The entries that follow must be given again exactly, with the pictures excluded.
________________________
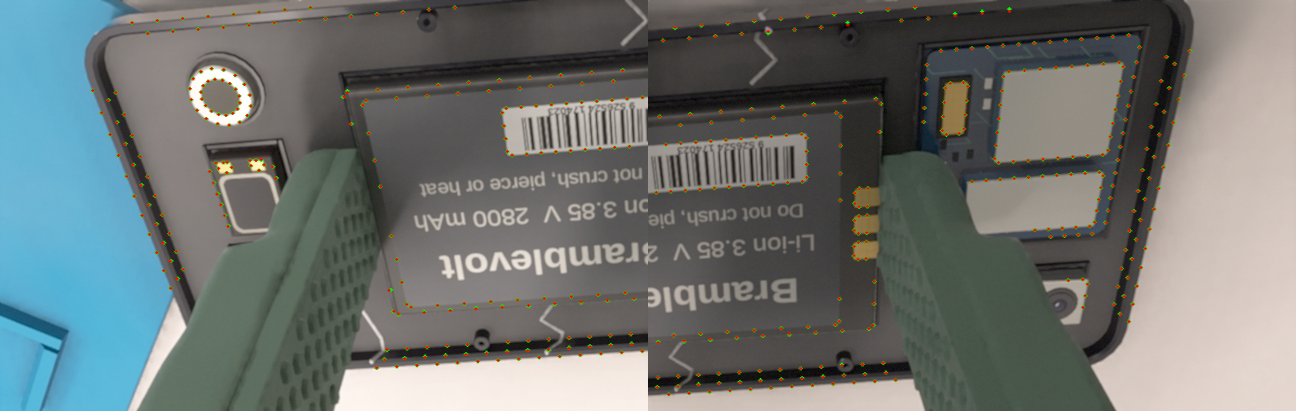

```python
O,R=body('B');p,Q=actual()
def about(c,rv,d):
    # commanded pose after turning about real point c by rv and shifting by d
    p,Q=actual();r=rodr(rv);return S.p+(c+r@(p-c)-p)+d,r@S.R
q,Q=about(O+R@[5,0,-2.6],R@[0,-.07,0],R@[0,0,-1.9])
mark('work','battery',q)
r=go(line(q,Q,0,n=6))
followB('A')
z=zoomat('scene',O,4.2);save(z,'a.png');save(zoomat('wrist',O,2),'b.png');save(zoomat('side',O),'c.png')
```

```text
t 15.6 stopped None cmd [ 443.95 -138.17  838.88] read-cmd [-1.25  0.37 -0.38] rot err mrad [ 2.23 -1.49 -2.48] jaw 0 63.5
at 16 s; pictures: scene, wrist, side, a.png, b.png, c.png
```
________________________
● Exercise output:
```python
O,R=body('B');p,Q=actual()
def about(c,rv,d):
    # commanded pose after turning about real point c by rv and shifting by d
    p,Q=actual();r=rodr(rv);return S.p+(c+r@(p-c)-p)+d,r@S.R
q,Q=about(O+R@[5,0,-2.6],R@[0,-.07,0],R@[0,0,-1.9])
mark('work','battery',q)
r=go(line(q,Q,0,n=6))
followB('A')
z=zoomat('scene',O,4.2);save(z,'a.png');save(zoomat('wrist',O,2),'b.png');save(zoomat('side',O),'c.png')
```

```text
t 15.6 stopped None cmd [ 443.95 -138.17  838.88] read-cmd [-1.25  0.37 -0.38] rot err mrad [ 2.23 -1.49 -2.48] jaw 0 63.5
at 16 s; pictures: scene, wrist, side, a.png, b.png, c.png
```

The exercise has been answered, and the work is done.